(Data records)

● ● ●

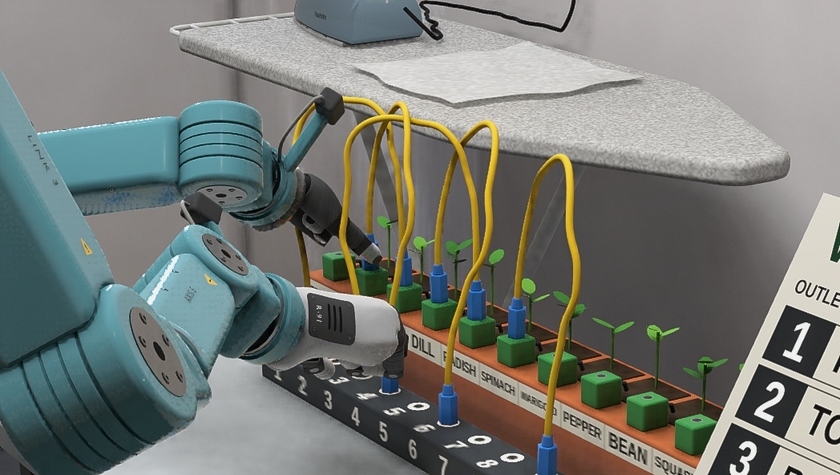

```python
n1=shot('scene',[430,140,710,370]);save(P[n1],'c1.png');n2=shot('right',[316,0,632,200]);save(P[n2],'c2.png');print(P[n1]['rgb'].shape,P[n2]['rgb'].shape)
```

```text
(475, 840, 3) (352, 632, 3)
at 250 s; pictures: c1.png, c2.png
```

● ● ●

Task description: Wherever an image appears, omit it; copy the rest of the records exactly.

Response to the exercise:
```python
n1=shot('scene',[430,140,710,370]);save(P[n1],'c1.png');n2=shot('right',[316,0,632,200]);save(P[n2],'c2.png');print(P[n1]['rgb'].shape,P[n2]['rgb'].shape)
```

```text
(475, 840, 3) (352, 632, 3)
at 250 s; pictures: c1.png, c2.png
```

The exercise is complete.